От движения сосок выскользнул изо рта младенца, тот обиженно запищал. Люда раздраженно сунула его обратно, и ребенок зачмокал.
Мне стало понятно, от кого Эдик наслушался про лес, когда кричал мне в пылу ссоры, что закопает как собаку. В душе поднялась горечь, и тени словно сгустились, надвигаясь из углов к кровати и стоящему сыну.
– Умная сильно? – зло зашипел Эдик. – Мне бабка бы этого никогда не простила. Родственники из деревни понаехали, нужно было сделать все по-людски. Бабка мне и раньше говорила, что дом отпишет, потому что не прогуляю наследство как другие детки. Она меня самым путевым считает, а на родню остальную злится. На похоронах пообещала, что сделает это, чтобы и ее достойно похоронил. Так что, когда в следующий раз в деревню поедем, нос сильно не криви. Нужно узнать, отписала ли, а если нет, нотариуса привезти, чтобы все оформить.

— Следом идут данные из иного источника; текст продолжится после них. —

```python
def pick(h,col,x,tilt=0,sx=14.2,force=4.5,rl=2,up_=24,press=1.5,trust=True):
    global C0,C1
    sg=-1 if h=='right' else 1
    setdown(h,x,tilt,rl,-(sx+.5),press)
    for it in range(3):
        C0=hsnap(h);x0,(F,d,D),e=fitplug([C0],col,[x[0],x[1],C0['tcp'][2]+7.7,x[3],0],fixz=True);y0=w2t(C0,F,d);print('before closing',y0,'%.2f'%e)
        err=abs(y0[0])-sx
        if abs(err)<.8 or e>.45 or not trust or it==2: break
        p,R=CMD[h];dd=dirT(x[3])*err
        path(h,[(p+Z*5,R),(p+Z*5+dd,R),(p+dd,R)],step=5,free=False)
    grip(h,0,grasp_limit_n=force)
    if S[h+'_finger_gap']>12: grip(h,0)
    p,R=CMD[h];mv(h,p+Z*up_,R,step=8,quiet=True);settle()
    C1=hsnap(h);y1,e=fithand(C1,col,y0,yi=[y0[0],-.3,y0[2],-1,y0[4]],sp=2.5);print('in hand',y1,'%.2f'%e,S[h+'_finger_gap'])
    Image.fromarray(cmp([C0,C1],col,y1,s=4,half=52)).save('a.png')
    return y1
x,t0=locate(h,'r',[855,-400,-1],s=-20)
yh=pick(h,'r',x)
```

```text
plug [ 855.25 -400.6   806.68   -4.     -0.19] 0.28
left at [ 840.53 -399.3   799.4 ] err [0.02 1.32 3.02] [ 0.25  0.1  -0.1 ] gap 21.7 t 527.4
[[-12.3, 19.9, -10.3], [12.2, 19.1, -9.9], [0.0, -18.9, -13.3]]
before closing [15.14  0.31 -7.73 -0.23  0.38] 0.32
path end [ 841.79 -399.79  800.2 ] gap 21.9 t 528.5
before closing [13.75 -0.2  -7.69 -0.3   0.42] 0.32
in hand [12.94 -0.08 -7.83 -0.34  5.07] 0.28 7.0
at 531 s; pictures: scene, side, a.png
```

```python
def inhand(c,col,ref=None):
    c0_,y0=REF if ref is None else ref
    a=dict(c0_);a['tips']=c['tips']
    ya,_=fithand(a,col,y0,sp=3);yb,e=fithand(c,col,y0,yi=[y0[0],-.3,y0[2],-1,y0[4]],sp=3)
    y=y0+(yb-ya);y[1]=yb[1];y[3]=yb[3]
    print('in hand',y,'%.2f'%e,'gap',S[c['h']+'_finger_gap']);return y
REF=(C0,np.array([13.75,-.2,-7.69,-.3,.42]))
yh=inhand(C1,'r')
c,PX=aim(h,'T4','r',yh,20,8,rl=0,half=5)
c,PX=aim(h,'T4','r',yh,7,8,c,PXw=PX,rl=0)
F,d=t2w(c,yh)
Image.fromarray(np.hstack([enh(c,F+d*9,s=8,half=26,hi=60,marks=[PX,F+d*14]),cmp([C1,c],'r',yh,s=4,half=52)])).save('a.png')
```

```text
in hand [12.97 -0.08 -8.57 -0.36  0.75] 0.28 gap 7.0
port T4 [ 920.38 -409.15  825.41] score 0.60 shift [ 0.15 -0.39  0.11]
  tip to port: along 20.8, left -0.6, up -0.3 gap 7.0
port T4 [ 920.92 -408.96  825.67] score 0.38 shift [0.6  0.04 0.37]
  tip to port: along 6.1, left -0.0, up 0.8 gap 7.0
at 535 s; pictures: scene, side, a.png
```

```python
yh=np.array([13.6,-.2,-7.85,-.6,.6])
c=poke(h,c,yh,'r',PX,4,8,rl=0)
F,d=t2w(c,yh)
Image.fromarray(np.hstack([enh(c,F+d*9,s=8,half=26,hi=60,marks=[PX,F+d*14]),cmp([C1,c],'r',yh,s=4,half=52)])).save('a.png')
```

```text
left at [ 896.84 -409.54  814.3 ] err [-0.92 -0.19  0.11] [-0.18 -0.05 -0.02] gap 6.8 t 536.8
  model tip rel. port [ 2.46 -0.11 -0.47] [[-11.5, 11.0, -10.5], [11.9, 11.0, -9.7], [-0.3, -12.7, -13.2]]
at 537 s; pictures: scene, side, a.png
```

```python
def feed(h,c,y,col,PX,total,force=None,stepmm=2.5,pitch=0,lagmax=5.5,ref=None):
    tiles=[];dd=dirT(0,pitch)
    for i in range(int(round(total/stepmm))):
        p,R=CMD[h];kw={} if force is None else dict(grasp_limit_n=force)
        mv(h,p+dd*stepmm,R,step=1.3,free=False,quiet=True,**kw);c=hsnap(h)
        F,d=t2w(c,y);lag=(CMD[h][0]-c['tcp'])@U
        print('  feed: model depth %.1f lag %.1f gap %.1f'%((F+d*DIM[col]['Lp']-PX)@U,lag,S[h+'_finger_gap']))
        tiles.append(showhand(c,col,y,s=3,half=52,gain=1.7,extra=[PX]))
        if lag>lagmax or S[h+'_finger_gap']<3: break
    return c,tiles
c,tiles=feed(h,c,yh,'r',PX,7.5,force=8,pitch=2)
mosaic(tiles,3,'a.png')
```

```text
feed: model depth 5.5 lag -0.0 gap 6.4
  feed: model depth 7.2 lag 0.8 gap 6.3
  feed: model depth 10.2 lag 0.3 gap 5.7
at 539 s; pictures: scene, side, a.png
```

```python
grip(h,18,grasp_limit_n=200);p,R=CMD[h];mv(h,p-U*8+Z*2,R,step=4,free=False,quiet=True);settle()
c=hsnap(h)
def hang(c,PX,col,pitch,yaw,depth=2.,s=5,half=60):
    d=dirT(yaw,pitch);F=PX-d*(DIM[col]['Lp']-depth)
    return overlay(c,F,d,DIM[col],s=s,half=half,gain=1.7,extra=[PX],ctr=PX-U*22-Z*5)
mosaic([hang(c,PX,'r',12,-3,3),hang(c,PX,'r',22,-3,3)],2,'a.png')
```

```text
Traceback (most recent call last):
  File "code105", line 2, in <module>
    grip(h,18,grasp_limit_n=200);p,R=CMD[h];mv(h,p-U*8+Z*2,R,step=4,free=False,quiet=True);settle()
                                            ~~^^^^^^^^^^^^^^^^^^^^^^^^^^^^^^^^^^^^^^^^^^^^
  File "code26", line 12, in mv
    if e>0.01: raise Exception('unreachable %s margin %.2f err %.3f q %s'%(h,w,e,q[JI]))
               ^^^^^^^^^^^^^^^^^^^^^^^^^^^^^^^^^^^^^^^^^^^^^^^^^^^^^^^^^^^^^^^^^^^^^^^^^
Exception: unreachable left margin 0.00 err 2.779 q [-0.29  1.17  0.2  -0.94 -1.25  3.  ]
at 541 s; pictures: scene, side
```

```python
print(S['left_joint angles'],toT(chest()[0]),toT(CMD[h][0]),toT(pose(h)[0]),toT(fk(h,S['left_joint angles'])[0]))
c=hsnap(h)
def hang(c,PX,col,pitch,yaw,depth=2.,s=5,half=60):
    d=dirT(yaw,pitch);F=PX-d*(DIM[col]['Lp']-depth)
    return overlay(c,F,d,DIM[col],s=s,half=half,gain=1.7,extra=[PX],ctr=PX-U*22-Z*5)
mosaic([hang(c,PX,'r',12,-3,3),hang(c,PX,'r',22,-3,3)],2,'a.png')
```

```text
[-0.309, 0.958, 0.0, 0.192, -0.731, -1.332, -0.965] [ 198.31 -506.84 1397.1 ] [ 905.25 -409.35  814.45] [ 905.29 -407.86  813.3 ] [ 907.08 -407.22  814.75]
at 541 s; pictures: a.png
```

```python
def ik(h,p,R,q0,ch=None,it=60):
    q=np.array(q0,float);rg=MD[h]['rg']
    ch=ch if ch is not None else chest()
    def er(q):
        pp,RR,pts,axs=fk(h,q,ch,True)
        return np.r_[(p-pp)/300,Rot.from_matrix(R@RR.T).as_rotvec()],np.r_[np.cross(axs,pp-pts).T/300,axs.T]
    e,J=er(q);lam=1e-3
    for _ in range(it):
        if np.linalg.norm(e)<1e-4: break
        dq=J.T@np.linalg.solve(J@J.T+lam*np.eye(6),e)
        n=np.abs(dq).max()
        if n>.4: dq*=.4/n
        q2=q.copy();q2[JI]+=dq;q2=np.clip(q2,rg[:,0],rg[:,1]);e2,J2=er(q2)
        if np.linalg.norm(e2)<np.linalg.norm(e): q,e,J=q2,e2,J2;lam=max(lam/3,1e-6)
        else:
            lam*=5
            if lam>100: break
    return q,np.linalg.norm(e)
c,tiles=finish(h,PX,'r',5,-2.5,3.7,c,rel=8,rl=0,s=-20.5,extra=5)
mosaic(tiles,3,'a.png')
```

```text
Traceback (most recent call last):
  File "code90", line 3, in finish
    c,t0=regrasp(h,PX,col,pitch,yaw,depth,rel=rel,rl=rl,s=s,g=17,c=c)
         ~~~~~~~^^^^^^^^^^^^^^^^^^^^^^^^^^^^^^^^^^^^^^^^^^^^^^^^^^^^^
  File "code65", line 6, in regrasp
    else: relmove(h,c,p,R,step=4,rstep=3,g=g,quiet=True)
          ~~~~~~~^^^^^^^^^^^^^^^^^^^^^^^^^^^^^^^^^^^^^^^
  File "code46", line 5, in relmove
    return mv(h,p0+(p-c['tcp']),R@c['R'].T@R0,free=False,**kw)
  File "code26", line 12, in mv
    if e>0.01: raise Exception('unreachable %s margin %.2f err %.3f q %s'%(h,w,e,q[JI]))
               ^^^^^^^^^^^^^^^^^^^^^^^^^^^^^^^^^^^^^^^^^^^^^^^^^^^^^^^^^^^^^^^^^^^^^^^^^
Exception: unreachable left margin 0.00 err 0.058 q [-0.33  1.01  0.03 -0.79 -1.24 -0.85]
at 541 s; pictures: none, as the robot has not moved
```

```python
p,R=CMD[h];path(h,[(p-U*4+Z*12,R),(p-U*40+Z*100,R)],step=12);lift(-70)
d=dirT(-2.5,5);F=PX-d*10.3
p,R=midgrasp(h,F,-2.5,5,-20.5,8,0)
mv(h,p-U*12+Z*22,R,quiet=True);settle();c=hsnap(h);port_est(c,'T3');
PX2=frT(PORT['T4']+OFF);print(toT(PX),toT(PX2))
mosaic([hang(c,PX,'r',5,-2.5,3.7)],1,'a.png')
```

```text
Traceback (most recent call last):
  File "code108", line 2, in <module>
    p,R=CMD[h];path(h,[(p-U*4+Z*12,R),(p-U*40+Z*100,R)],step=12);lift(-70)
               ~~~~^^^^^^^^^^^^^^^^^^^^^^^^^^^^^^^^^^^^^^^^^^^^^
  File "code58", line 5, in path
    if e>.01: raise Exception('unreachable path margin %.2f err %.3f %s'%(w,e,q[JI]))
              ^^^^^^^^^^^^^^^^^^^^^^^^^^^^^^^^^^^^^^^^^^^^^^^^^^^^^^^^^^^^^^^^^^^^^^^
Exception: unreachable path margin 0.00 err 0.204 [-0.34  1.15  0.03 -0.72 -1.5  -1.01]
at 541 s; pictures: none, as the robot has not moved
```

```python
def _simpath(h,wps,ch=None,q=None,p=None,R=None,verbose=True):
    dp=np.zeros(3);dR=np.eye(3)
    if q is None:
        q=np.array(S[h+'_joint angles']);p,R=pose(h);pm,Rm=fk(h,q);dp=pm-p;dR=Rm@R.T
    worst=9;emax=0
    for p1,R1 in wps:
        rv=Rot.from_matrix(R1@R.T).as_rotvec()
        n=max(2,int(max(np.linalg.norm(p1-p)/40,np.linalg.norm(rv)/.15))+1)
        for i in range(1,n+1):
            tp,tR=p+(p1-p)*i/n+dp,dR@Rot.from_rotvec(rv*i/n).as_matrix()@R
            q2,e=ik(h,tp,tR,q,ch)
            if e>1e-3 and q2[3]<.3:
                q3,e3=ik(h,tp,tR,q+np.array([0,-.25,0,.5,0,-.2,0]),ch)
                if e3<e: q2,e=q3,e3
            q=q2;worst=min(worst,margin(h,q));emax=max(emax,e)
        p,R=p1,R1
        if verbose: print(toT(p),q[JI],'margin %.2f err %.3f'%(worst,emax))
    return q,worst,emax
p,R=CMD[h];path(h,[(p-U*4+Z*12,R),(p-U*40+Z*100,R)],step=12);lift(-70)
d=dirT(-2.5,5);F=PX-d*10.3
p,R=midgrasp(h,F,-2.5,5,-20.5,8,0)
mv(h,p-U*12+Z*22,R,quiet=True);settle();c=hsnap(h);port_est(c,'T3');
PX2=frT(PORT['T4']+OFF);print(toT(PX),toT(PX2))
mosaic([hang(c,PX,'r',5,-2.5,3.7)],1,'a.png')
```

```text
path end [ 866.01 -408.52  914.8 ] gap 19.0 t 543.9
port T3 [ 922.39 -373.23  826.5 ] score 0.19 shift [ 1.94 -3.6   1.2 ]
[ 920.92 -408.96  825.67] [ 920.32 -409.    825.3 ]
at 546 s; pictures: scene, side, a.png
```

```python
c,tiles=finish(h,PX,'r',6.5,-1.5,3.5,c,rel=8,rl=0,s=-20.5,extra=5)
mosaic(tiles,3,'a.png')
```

Ого! Для меня стало откровением, что Эдик общается с бабкой. Я со всеми прервала отношения. Сначала меня вся родня осудила из-за развода и не хотела видеть. Но слетелись как воронье после смерти тети, узнав, что она отписала мне квартиру. Уговаривали продать ее и вернуться в деревню. Помочь с ремонтом дома. И у всех братьев и сестер тут же образовались денежные затруднения, которые они хотели решить за мой счет. Ведь несправедливо, что мне все наследство досталось.
«Надо разделить поровну! Поступить по совести!» – твердили мне на все лады.
Не знаю, как я тогда не дрогнула. Спасло понимание, что это будет наследство Эдика, и я не имею права его разбазаривать. Хотела для сына лучшего, чтобы жил в городе, учился, не знал тяжелого труда.
Отказалась продавать. Оставить квартиру мне было решением тети и ее правом. На меня разобиделись, ведра грязи вылили. Попытались судиться, но ничего не вышло. В итоге, опять исчезли с горизонта. Эдик о родне знал, но ни слова не говорил, что общается с ними.
– Да сдалась тебе эта деревня и их развалюха! – воскликнула невестка.
– Дом развалюха, согласен, но участок большой и земли два гектара под огородами. Так что будь добра, умасливай старуху.
– Еще чего! – задрала нос Людочка.
– Шубу хочешь? Куплю, если напишет дарственную.
Слово «шуба» произвело магическое действие, и лицо невестки просветлело.
А Эдик продолжил распекать супругу:
– Будь ты умнее, и насчет матери бы мне мозги не выносила. Она ночью и к ребенку бы вставала, и тебе с ним днем помогала. Ведь нелегко же все одной.
Он сел рядом с женой и погладил ее по руке.
– Нелегко. Все на мне! – тяжело вздохнула невестка и стала оправдываться: – Гормоны. Видеть ее не могла. Как ходит, шаркая ногами, как гремит кастрюлями, когда я сплю. И противно было, она же уборщица. Возюкается в грязи, а потом все в дом несет и к еде прикасается. Я же не знала, хорошо ли руки она мыла после всего. И меня тошнило!